Organisational implementation

It is necessary to incorporate disaster waste management into existing peace time solid waste management practices and policies to reinforce disaster waste management guidelines prepared specifically for developing countries with little or no existing infrastructure and expertise. Example, expansion of existing peace time solid waste management practices such as “zoning” and “seven-step processes” is proposed to promote sharing of resources and collaborations among local authorities minimising the effects of inadequate resources, specifically during disasters. As mentioned, establishment of enforceable rules and regulations on disaster waste, as well as peace time solid waste management is necessary for long-term sustainability. Restructuring of institutional processes allocating specific functions with a single point of responsibility is also a key approach to improve institutional structures for better disaster waste management. This will overcome the non-functioning of important and necessary committees on disaster waste management and duplication of capacity building programmes. Example, preparation of lawfully enforceable provisions with clearly defined responsibilities and functions of each institution involved in disaster management is one such approach. These changes need to be incorporated into activities of entities as modes of mitigation, adaptation and recovery. In parallel, increasing collections of recyclable items, providing incentives for recyclers and mobilising peoples’ support for recycling would also help future resilience. Enhancing existing procedures to facilitate quick and easy payment of compensation to affected parties from polluters, together with an effective spot fining system are suggested to enhance accountability of all parties in waste management.

Linkages and collaborations

Developing formal and transparent procedures to establish linkages and collaborations with local and international entities is an important approach. An example is to produce reports on benefits gained through established linkages and collaborations. This would enhance transparency and accountability of linkages leading to greater commitment of parties. Gupta and Sharma (2006) indicated networking among governments, NGOs, academia and communities as being crucial for informed decisions and improved practices, based on lessons learnt. As mentioned, enhancing capacities of government entities to promote interactive working, especially at local levels would lead to effective and efficient outcomes from partnerships since a government plays the leading role in many linkages and collaborations. Also, promoting diversification to build new relationships and collaborations among entities would increase linkages. Example, collaboration among government and non-government entities help avoid duplication of programmes, ensuring continuity of actions that evolve from projects.

Continuity and sustainability

Apart from creating awareness among the general public and training officials on sustainable, environmental-friendly and culturally supportive techniques on disaster waste management it is also suggested to create awareness on how to convert waste into profitable resources in the long run. An example is promoting composting and recycling together, as a holistic approach when initiating projects. Further, it is important to change rules and regulations to facilitate sustainability such as establishing formal procedures for monitoring and evaluation of implemented projects to avoid duplication of work and illegal projects with increased government intervention at regular intervals. Further, it is recommended to introduce procedures to obtain prior permission for projects on such aspects as quality, operational maintenance and environmental impacts to ensure continuity and sustainability. Additionally, at the end of a project, a certificate can be issued on achievement of sustainability standards.

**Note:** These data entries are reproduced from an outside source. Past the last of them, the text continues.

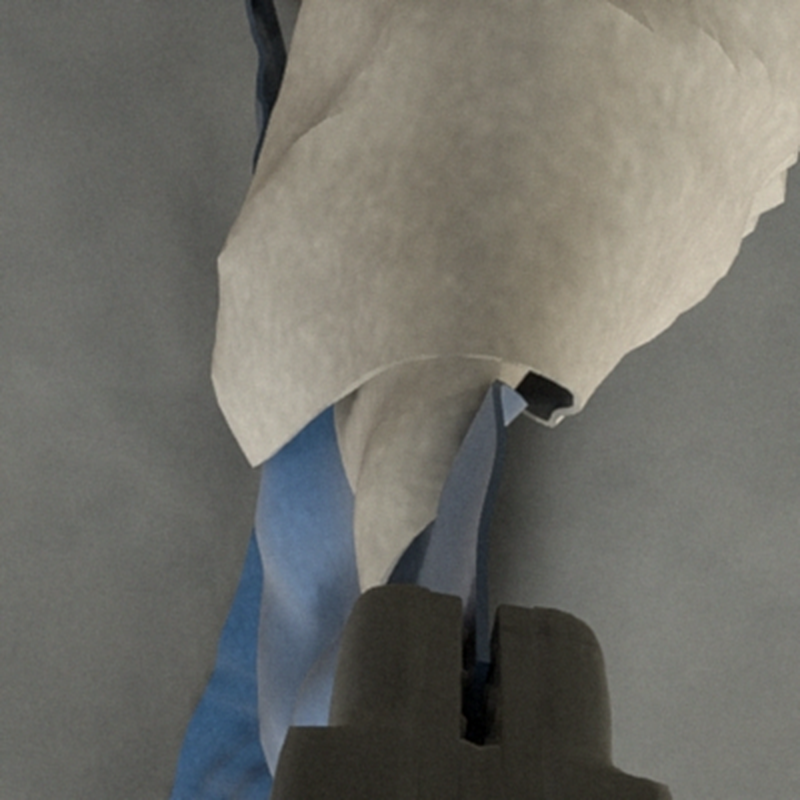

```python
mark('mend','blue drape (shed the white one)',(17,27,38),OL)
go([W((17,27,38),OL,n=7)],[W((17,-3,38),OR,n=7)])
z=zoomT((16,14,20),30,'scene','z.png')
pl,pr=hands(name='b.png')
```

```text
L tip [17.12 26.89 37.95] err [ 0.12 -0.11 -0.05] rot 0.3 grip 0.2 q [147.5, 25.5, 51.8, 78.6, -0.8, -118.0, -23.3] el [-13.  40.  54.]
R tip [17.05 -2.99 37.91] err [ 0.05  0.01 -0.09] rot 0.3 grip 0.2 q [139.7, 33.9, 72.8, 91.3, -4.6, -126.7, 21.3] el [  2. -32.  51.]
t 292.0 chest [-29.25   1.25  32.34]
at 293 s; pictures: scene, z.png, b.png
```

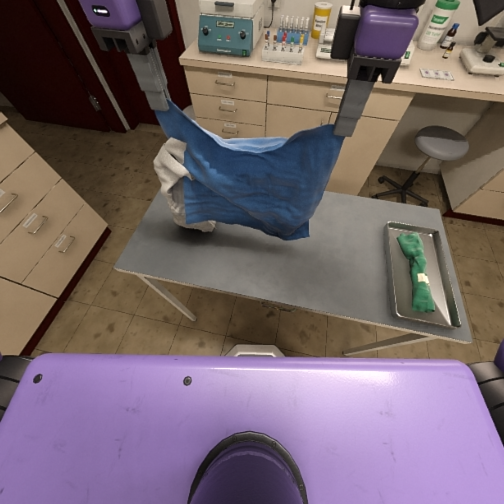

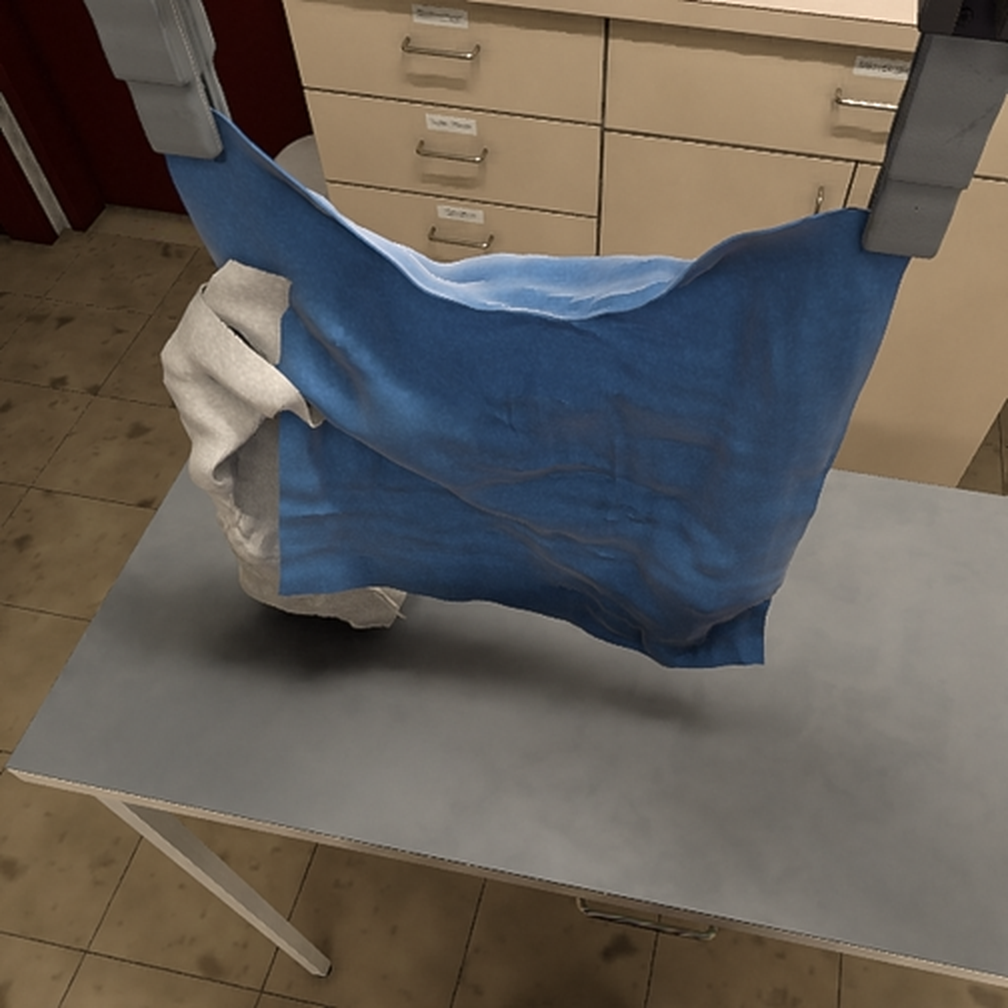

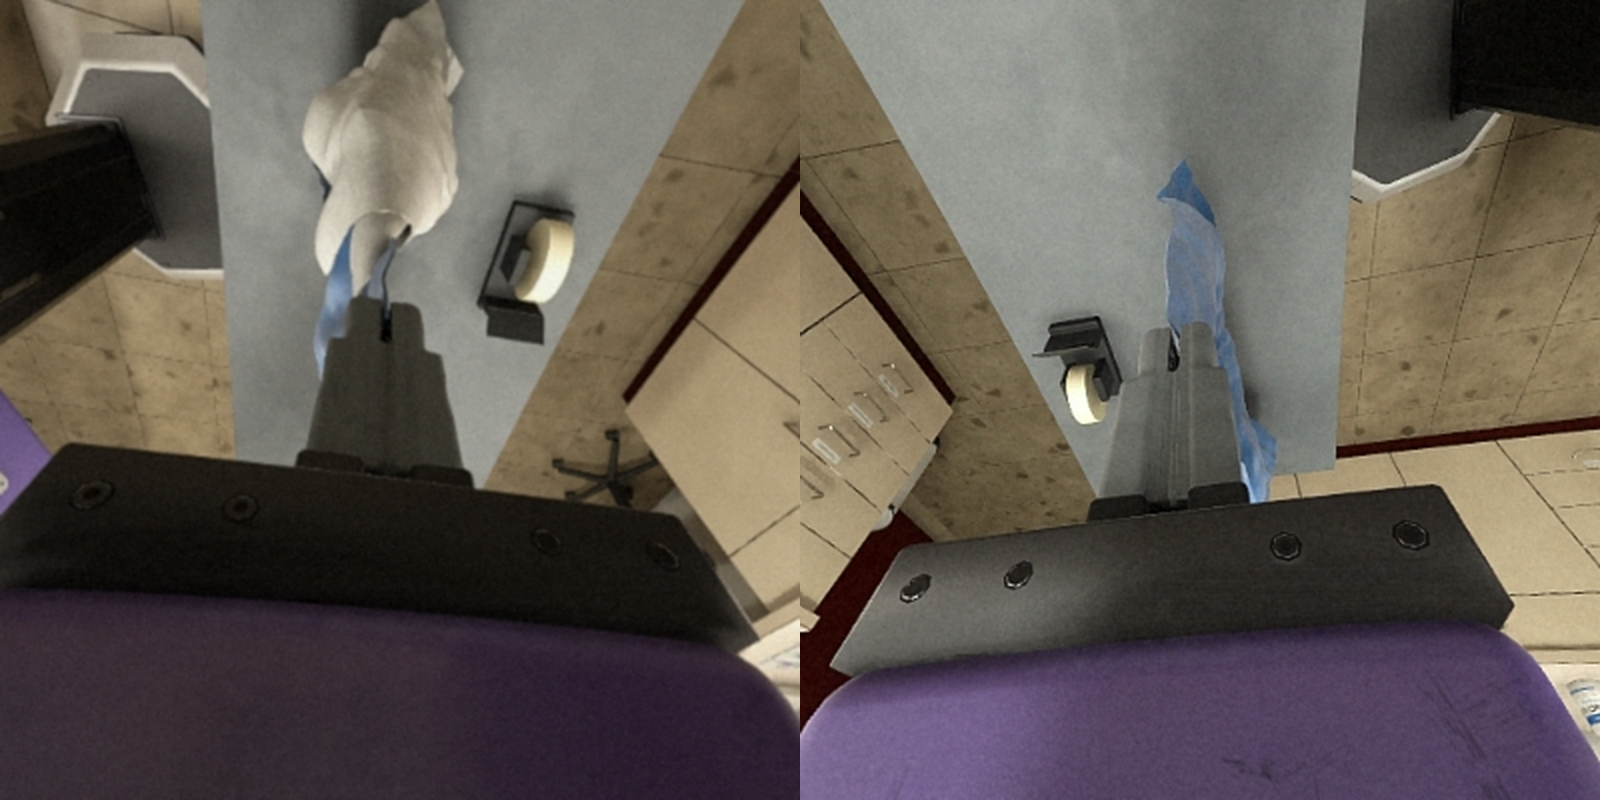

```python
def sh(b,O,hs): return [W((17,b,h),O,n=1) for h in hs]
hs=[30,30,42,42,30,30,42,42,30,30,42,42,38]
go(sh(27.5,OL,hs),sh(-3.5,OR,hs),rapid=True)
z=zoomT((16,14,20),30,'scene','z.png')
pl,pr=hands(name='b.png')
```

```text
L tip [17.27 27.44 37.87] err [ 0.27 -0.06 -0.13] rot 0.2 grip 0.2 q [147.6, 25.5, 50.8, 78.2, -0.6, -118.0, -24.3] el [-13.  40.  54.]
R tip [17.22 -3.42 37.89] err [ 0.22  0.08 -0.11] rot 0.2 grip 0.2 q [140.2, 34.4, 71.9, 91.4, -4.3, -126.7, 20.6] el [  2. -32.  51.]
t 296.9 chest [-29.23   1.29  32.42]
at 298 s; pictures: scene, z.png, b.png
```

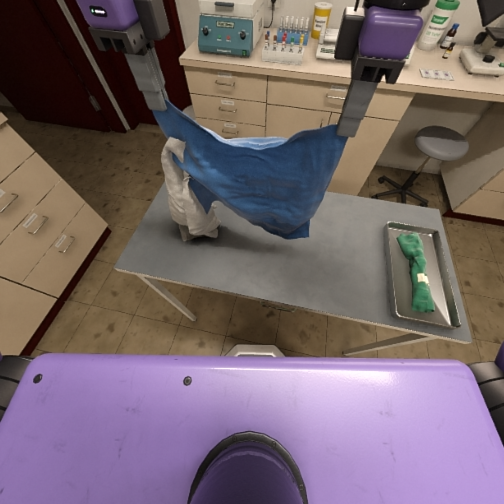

Investments in infrastructure

The establishment of formal, transparent and accountable procedures for project selection and evaluation is important to improve investments in infrastructure, increasing confidence among investors. An example is to share financial reports at the end of a project among all parties, creating awareness among investors on avenues available to make waste a profitable business while providing incentives. In addition, enhancing capacities of staff to obtain funds through project proposals and implementing policies, rules and regulations that facilitate self-financing are important steps for the government sector.

Research and development

The establishment of a transparent system to provide opportunities for career development, such as foreign training, workshops and scholarships is important to enhance research and development capacities. This is especially relevant to ignite and enhance interest on research and development within government entities. It can further be improved by allocation of sufficient funds for staff development and grant of promotions based on research performances. Examples are publications presented at recognised conferences, symposiums and papers published in academic journals. Establish resource centres with data on new developments and adequate facilities. Conducting awareness programmes to develop a research culture in government entities, changing attitudes and traditional practices is also important. Documentation of project outcomes for future reference and organisation of open discussion forums to share research interests at regular intervals would also enhance research and development.

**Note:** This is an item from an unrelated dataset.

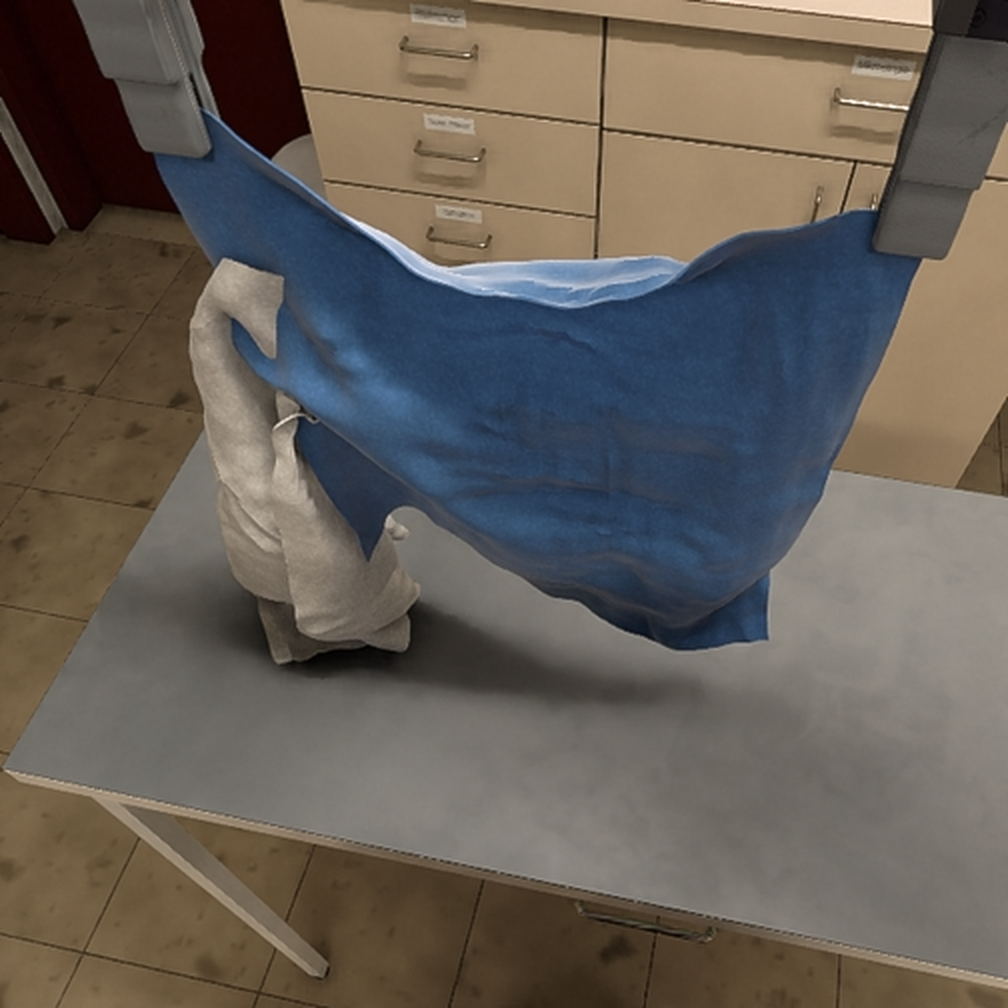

Communication and coordination

The appointment of responsible persons at each level of communication and coordination process is necessary to enhance transparency and accountability in existing systems. Provision of adequate resources and new technologies such as wireless and online communication facilities can improve effectiveness and efficiency of existing systems. Through decentralisation of existing rules and regulations it is possible to minimise adverse effects of inadequate implementation powers of the DMC.

In addition to above suggested approaches within seven identified areas of capacity building, experts propose to design a framework on disaster C & D waste management through district coordinating committees and providing adequate provisions for disaster waste management when preparing urban development plans.

5.3. Updated theoretical framework for capacity building

The evaluation of proposed theoretical framework (refer Figure 4) was conducted based on opinions of experts gathered through interviews. Three experts were selected based on their expertise in post disaster waste management, specialising in C & D waste representing all stakeholders in disaster management. Two out of three experts were selected from DMC and Central Environment Authority, as they represent key government entities involved in disaster management and environmental protection, being responsible for development of related national policies. The other was selected from the Ministry of Local Government and Provincial Councils, being responsible for development of local authority-level policies. Semi-structured interviews were conducted with prior oral demonstrations of the proposed theoretical framework to obtain expert opinion on practicability of proposed approaches and suggestions for further improvement.

In respect of skills and confidence building, it was revealed that though opportunities for career development exist, generally they are not provided to the most suitable persons. Furthermore, introduction of a document entitled “National Competency Standard for Municipal Solid Waste Operation” in to National Vocational Qualifications level, to enhance capacities of technical-level persons in peace time solid waste management, was revealed.

All experts agree that national and local-level policies, rules and regulations need to be revised to include disaster waste management as prevailing rules do not address disaster debris. They further agree on necessity to restructure institutional practices as local authorities are incapacitated to handle disaster waste generated during national calamities. Experts proposed the formation of a national contingency plan on disaster waste management in collaboration with other entities, vesting a single point of responsibility in the DMC. They further proposed establishment of National Steering Committees on disaster waste management with all key players. They further suggested addressing disaster C & D waste separately as it provides an opportunity to impose a fee at disposal. Experts are of the opinion that prevailing rules and regulations are sufficiently enforceable, with inadequate implementation.

All experts said that linkages are maintained within institutional policies allowing limited opportunities for partnerships with NGOs and iNGOs. Active participation of NGOs and iNGOs are comparatively less than the post-Indian Ocean tsunami period. It is agreed that interactive working with government entities need to be promoted within prevailing rules and regulations. Experts also proposed introduction of a result-based management system to enhance interactive working.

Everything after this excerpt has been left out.